When news of Mr. Chapek’s exit broke Sunday, some Disney lovers quickly took to social media. Some posted videos to TikTok from Disneyland toasting the news. Others posted memes on Twitter bidding Mr. Chapek adieu. One popular tweet suggested Mr. Chapek was being sent to the “Disney vault,” a reference to how the company would only release popular films on home video for a limited time.
Jeff Gordon, a community college project manager in Los Angeles, began visiting Disneyland as a child and still visits the parks regularly. “I just feel more connected to Disney than other companies,” he says.
Mr. Gordon says he was unsure initially whether he could trust the reports of Mr. Chapek’s exit. Quickly, that disbelief turned into glee, he says, and soon he was one of many Disney lovers celebrating the news on social media.
Like many other Disney fans, Mr. Gordon had come to resent what he called the “nickel and diming” that he thought the company had resorted to under Mr. Chapek’s leadership. In addition to higher prices at Disney parks, Mr. Gordon has bristled at a new reservation system that has made it more difficult for annual passholders to visit as frequently as they would like.
Some Disney enthusiasts think Mr. Chapek, who took on the top job weeks before Covid-19 lockdowns halted travel for millions, had become the company’s fall guy. Sean Nyberg, 40, a lawyer and Disney investor from Bellevue, Wash., traces the vitriol Mr. Chapek faced to his time as head of the company’s parks division.
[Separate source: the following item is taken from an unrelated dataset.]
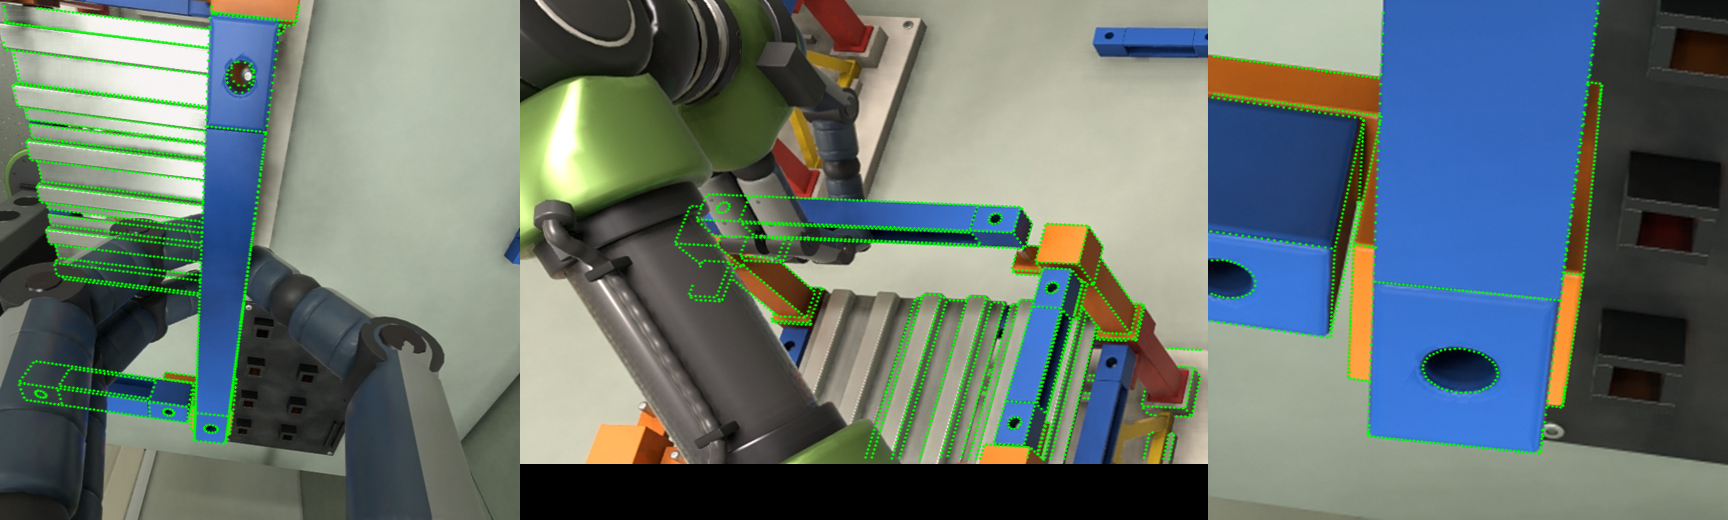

Mr. Chapek took heat from Disney fans when Star Wars: Galaxy’s Edge, a theme park area based on the popular films, didn’t live up to initial descriptions from the company, Mr. Nyberg says. After Mr. Chapek became CEO in February 2020, Mr. Nyberg says that many theme-park fans continued to blame him for unpopular decisions, rather than his successor, Josh D’Amaro.
Whether or not Disney fans approved of Mr. Chapek’s decisions, most have strong opinions on what they want from Mr. Iger and his successor. In Disney’s announcement of Mr. Iger’s return, the company said he would stay in the role for two years before another CEO took over.
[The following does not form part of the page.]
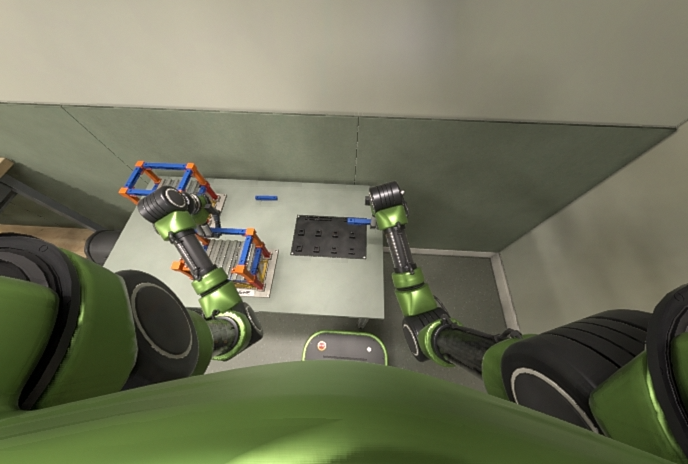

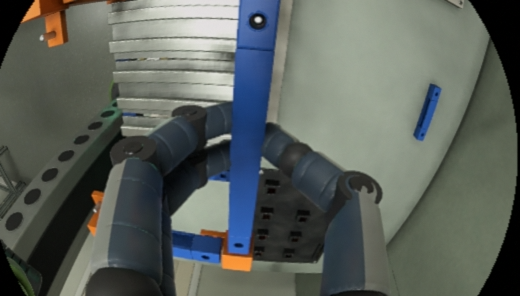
For Mr. Gordon, it is important for the leader after Mr. Iger to have a history with the company and “an understanding of what makes Disney Disney” to maintain goodwill with fans.
Mr. Iger, 71, oversaw Disney’s purchases of Pixar, Lucasfilm and Marvel Entertainment, plus expansion of the company’s theme-parks business, including the opening of parks in Hong Kong and Shanghai. Beyond these popular decisions, some fans have applauded how Mr. Iger displayed an appreciation for the company’s history and its connection with so many people.
“He is a very charismatic CEO and has the ability to speak with fans,” Mr. Huey says.
But some remain skeptical about the likelihood Mr. Iger will undo any recent unpopular changes, especially given the company’s recent performance. The company reported weaker-than-expected fourth-quarter earnings in early November as losses in the company’s streaming business cut into the profits from its theme parks. Mr. Iger said in a memo to Disney employees Monday that he would oversee a restructuring of the company, including a reorganization of its media and entertainment distribution division.
“People want to go back to 2019,” says A.J. Wolfe, the Frisco, Texas-based founder of Disney Food Blog, a website focused on the company’s theme parks. “Disney has used the pandemic to implement a lot of things that are going to give them control over who comes into their parks and how much money is spent, and that’s not going to be rolled back.”